Twittamentary: il documentario sul mondo Twitter

pubblicato da claudiasantini

Uno dei trend di Internet è il meta-argomento: scrivere un post che parla di come scrivere post, effettuare il check-in su Foursquare per un evento Foursquare, scattare una Instagram di Instagram, parlare di Twitter tramite Twitter e via dicendo. Se uniamo questo aspetto, che può essere divertente, alla riscoperta di Twitter quale mezzo di informazione esteso su più fronti (dalla condivisione di ciò che mangiamo al supporto delle proteste in Africa) non possiamo stupirci dell’iniziativa di Tan Siok Siok: Twittamentary, un documentario sperimentale sugli utenti di ogni giorno che utilizzano Twitter.

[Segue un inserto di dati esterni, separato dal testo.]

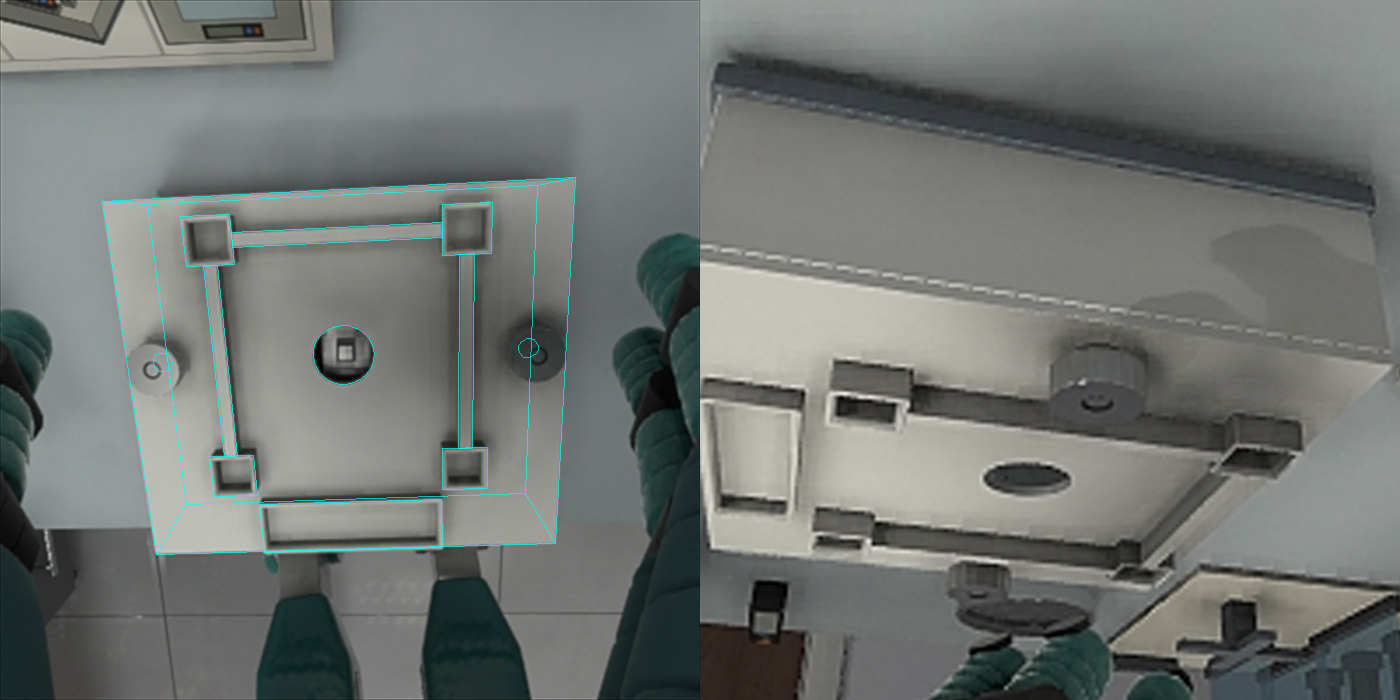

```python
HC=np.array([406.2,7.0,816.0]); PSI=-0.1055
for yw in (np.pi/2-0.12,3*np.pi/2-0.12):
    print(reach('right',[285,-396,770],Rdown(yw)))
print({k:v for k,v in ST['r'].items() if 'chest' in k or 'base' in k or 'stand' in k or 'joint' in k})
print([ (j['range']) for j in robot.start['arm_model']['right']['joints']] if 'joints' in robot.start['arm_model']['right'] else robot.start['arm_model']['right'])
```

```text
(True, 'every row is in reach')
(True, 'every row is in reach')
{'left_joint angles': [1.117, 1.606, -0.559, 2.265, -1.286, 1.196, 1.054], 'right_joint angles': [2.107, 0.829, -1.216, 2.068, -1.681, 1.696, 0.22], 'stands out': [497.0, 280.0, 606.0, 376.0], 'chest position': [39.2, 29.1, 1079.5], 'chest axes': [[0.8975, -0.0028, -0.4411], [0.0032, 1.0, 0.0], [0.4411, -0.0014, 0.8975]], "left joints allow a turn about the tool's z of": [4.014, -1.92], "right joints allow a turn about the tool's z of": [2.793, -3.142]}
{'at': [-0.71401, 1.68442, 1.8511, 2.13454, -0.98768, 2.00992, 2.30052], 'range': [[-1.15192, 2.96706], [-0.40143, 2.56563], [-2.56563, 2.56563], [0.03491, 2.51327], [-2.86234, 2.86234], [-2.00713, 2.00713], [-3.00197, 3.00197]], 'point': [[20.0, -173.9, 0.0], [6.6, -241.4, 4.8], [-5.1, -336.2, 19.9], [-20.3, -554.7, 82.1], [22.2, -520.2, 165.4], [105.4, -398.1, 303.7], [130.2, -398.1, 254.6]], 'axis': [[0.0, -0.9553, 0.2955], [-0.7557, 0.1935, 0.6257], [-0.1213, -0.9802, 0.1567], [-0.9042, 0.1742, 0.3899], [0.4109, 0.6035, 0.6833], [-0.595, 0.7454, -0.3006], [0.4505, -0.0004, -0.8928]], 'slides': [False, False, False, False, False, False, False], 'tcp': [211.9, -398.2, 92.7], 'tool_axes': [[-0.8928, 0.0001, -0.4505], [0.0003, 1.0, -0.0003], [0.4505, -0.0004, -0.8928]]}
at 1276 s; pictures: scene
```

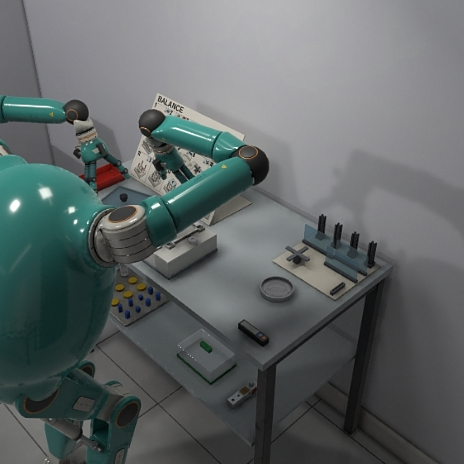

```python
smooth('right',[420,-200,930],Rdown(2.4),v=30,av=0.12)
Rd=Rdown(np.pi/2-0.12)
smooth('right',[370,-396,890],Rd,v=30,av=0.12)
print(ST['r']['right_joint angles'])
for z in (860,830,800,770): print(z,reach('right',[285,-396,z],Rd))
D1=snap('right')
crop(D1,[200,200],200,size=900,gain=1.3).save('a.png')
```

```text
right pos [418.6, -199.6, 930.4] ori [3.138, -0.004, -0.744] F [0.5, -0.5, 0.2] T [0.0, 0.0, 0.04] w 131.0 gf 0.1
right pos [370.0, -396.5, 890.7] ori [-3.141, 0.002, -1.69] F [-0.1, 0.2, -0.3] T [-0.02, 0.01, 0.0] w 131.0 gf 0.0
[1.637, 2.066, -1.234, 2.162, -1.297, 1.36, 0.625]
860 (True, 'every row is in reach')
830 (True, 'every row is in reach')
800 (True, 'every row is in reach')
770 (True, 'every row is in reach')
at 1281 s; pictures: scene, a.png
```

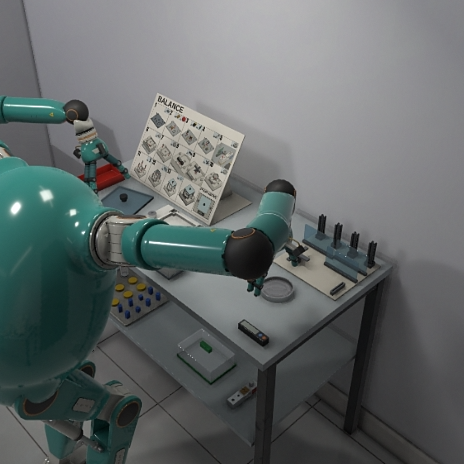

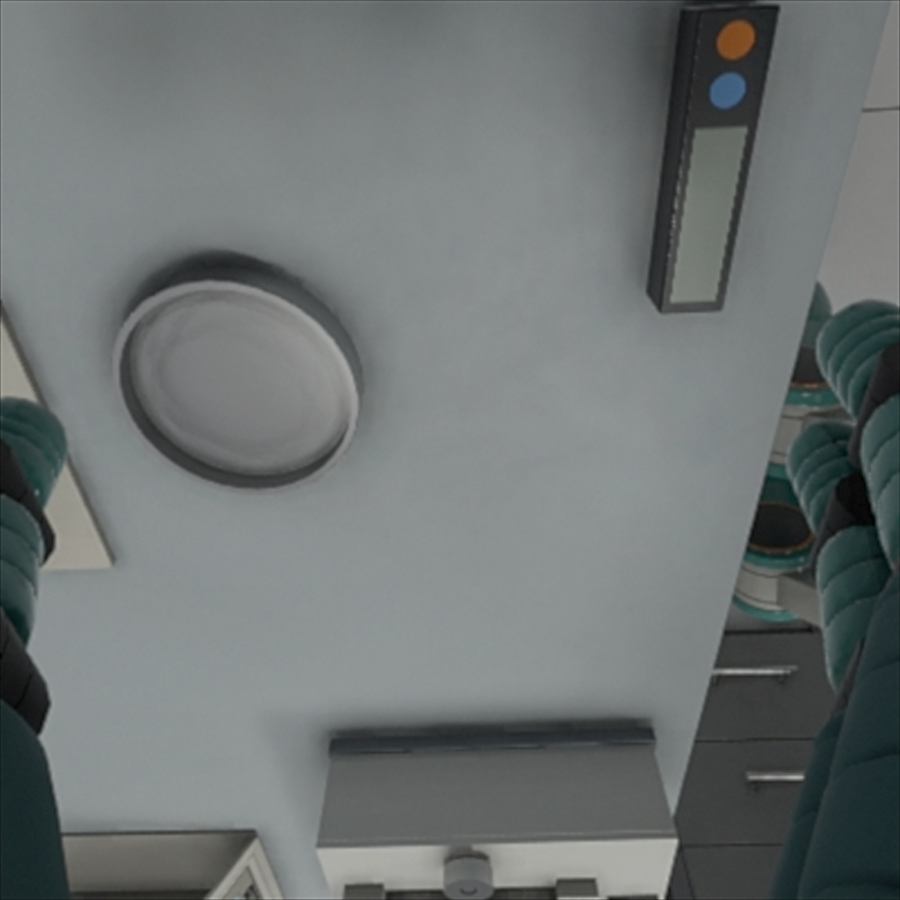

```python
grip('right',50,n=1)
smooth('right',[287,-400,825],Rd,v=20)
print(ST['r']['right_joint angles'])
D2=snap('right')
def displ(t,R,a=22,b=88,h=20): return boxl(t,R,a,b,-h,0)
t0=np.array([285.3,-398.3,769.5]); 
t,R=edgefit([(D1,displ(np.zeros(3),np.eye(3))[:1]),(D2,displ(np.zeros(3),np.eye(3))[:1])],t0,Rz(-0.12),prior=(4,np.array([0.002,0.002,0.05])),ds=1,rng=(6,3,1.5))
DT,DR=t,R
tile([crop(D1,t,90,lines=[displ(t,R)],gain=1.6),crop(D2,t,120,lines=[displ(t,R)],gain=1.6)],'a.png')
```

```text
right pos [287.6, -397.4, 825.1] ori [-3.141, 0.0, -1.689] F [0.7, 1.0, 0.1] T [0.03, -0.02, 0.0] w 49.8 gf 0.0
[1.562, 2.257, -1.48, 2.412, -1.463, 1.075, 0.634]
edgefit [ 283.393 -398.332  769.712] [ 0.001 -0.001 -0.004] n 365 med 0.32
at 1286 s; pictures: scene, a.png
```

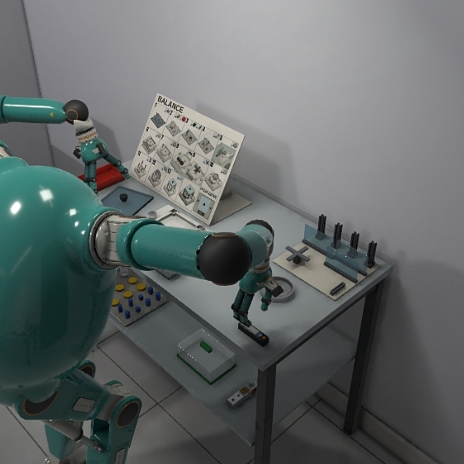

Tan Siok Siok è un filmmaker di Singapore che intende rispondere alla domanda “What’s happening?” via video, la stessa domanda che Twitter pone ai suoi utenti. Per la precisione Twittamentary chiede come Twitter abbia cambiato la vita dei propri affezionati e delle persone intorno ad esse, fondendo gli aspetti del documentario con quelli dell’interazione di tipo Social Media. Gli utenti possono interagire con la produzione, in tempo reale, mentre guardano il film (che nel frattempo continua ad evolversi).

Il film è composto da racconti raccolti via Twitter, scelti utilizzato i feedback ricevuti sul Web, e i protagonisti vengono filmati durante il viaggio New York - Chicago - Los Angeles. Questi ultimi sono sempre in contatto con il team di produzione tramite Twitter e la narrativa viene plasmata tramite gli interventi in tempo reale di altri utenti tramite Tweetups. Il film prenderà la forma definitiva verso la fine di quest’anno, dopo i cambiamenti apportati dai vari feedback ricevuti nel tempo.

Tutta la promozione di Twittamentary avverrà tramite “via”. Pensate che questo tipo di documentari abbiano un reale valore informativo o lascino il tempo che trovano?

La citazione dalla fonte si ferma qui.